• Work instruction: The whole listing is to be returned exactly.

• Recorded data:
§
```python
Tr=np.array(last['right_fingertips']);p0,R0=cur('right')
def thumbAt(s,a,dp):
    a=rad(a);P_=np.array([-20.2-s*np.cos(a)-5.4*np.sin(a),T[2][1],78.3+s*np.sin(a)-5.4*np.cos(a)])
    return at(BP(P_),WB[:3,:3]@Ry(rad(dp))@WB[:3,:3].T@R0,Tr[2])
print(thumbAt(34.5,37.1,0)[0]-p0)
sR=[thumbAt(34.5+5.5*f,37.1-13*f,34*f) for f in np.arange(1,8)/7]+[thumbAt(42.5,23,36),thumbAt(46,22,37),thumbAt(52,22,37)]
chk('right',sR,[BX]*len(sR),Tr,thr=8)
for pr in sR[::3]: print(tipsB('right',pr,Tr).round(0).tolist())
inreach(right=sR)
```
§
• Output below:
```python
Tr=np.array(last['right_fingertips']);p0,R0=cur('right')
def thumbAt(s,a,dp):
    a=rad(a);P_=np.array([-20.2-s*np.cos(a)-5.4*np.sin(a),T[2][1],78.3+s*np.sin(a)-5.4*np.cos(a)])
    return at(BP(P_),WB[:3,:3]@Ry(rad(dp))@WB[:3,:3].T@R0,Tr[2])
print(thumbAt(34.5,37.1,0)[0]-p0)
sR=[thumbAt(34.5+5.5*f,37.1-13*f,34*f) for f in np.arange(1,8)/7]+[thumbAt(42.5,23,36),thumbAt(46,22,37),thumbAt(52,22,37)]
chk('right',sR,[BX]*len(sR),Tr,thr=8)
for pr in sR[::3]: print(tipsB('right',pr,Tr).round(0).tolist())
inreach(right=sR)
```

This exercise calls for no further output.